Почечуев убрал березовую рогатину, развилкой упиравшуюся в заржавевшую ручку дверную, а острым концом проткнувшую еще зеленый, в шелковистой мелкой траве, дерн. Вошел в предбанник. Сладко запахло банной неиссякающей сыростью, гнилым деревом, щелоком, еще чем-то... Ах, да! Веником... Слабенько, но пахло. Дверь в парную рассохлась, но в петлях держалась еще крепко. Помнится, толстая пятидесятка пошла у них материалом тогда.
В самом срубе банном щелей не было. Не просматривались. Подогнали они тогда бревнышко к бревнышку на совесть. И законопатили — мышке не подкопаться. Конечно, нижний венец позади каменки и под полком, под его нарами, сгнил, но ведь и то не рассыпался прахом, а только сплющился как бы.
Квадратное маленькое окошко прежде состояло из четырех стеклышек, два из которых теперь выбиты и заткнуты — одно травой, то есть сеном сухим, другое — ничем не заткнуто. И все-таки два-то замурзанных звенышка в раме держались — и это с тех самых родительских времен! — и создавали своим наличием некий даже уют.
К подоконнику присохла старая, отбеленная мочалка из рогожи. На чистой широкой лавке, на которой еще до войны Иван Лукич своим перочинным, первым по счету ножичком неприличное слово вырезал, сейчас на этой лавке стояли пустая поллитра из-под водки, а также консервная банка из-под ставриды в томате. Крошек или других «съедобных» следов трапезы не отмечалось. «Должно, мышки подчистили», — почему-то пришло в голову.
Присел Почечуев на незанятый край лавки, предварительно сдунув с нее пыль и проведя по дереву ладонью.
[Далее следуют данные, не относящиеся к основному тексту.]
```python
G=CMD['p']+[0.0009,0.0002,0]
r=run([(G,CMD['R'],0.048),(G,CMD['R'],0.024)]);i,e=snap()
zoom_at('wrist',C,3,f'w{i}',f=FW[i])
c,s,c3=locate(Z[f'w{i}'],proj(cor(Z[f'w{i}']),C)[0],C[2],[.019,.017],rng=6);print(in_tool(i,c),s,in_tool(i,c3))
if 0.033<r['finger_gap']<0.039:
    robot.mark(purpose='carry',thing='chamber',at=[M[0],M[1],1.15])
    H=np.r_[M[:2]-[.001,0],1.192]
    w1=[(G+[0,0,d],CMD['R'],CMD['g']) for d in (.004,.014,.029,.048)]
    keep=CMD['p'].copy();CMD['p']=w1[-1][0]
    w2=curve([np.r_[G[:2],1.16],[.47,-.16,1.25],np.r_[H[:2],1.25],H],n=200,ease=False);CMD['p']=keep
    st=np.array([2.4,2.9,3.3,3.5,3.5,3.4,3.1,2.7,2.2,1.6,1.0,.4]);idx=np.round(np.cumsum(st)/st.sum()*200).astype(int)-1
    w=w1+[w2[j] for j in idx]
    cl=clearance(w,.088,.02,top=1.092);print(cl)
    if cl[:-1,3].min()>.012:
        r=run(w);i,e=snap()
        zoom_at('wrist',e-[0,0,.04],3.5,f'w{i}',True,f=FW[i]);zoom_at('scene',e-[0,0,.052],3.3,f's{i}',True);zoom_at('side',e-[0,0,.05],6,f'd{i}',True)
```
И тут взгляд его устремился чуть вверх, туда, в самое темное место, где почти под самый потолок поднимались две коричневые от березовой заварки ступени, ведущие на полок.
«Вот, значит, где моя родительница преставилась... В каком помещении неказистом. Прежде-то здесь будто все покрупней выглядело, посолидней. А сейчас... Да разве бы он позволил сейчас сунуть ее в такое место?!»
В голове неприятно зашумело. Как тогда, перед болезнью... И вдруг Ивана Лукича как бы шатнуло туда, на черные доски прокопченного ложа, бросило! Стукнулся Почечуев коленями о ступеньку, обхватил холодные доски, прижился к ним лицом. Минут пять не отрывался, сопел, даже как бы плакал... И все ж таки встрепенулся, опомнился.